It’s hard to believe but it’s true

By Alfred Sasako.

 

CAN you imagine growing rice in seawater? Many of us will find it hard to believe it but it’s true. After years of research, Chinese scientists have put rice grown in seawater on the nation’s tables, according to news dispatches from China, whose leadership has begun its Congress in Beijing today (Wednesday).

Salt-resistant species could boost country’s rice harvest by nearly 20 per cent, top researcher says.

Rice grown on a commercial scale in diluted seawater has, for the first time, made it into the rice bowls of ordinary Chinese people after a breakthrough in food production following more than four decades of efforts by farmers, researchers, government agencies and businesses.

Given that rice is a staple food in Solomon Islands, I have decided to use this article about this.

Ning Meng bought a bag of the rice online and had it delivered to the family of her boyfriend early this month. Her boyfriend was living with his parents in a city in Zhejiang province, and the rice was a gift to her future in-laws.

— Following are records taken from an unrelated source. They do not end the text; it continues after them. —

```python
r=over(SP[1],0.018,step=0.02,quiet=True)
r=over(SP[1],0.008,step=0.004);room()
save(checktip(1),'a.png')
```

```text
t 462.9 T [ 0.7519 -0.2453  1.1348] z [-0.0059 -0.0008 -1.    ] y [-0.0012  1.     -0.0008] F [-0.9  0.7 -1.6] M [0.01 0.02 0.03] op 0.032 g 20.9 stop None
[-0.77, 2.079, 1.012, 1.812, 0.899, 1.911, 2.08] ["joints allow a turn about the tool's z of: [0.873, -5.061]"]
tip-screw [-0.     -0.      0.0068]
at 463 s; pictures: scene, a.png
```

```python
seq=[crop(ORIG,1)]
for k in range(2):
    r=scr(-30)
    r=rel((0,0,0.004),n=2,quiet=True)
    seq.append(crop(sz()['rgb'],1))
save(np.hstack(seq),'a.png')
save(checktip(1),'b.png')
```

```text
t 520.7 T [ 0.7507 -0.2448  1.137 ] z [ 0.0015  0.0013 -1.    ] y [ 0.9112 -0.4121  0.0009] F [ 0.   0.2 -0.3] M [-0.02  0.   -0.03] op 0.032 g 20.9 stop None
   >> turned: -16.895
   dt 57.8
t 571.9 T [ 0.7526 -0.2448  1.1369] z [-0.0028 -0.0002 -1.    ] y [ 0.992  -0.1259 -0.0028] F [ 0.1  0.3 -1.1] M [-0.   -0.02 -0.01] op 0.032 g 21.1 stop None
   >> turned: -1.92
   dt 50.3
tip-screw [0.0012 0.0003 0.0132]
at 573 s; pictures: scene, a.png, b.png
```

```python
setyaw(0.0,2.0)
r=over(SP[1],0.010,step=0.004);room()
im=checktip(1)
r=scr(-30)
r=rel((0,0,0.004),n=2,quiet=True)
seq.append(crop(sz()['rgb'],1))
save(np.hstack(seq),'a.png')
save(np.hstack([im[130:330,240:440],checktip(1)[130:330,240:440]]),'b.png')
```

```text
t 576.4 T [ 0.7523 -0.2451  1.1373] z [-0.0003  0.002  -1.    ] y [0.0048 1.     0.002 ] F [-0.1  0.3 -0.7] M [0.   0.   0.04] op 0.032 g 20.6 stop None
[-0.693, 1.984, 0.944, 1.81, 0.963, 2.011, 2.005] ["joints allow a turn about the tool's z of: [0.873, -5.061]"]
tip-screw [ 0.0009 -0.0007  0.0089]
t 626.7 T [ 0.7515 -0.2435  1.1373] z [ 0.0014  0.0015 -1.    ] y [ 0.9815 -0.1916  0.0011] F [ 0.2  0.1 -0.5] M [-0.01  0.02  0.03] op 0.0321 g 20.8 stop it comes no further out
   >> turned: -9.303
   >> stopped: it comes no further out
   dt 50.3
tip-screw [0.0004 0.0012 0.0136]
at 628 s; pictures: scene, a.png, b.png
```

On the evening of the Mid-Autumn Festival, they gathered around the rice cooker. The lid lifted, releasing a puff of steam and fragrance that made everyone take a breath.

“I could tell one grain from the other in my mouth,” said Ning, who gave it a top satisfaction rating. “My boyfriend said it was like the braised rice he had back in his village. It is very good.”

The rice was not grown in traditional rice paddy, where fields are filled with fresh water, but on a salty beach on the Yellow Sea coast in Qingdao, Shandong.

China has one million square kilometres of waste land, an area the size of Ethiopia, where plants struggle to grow because of high salinity or alkalinity levels in the soil.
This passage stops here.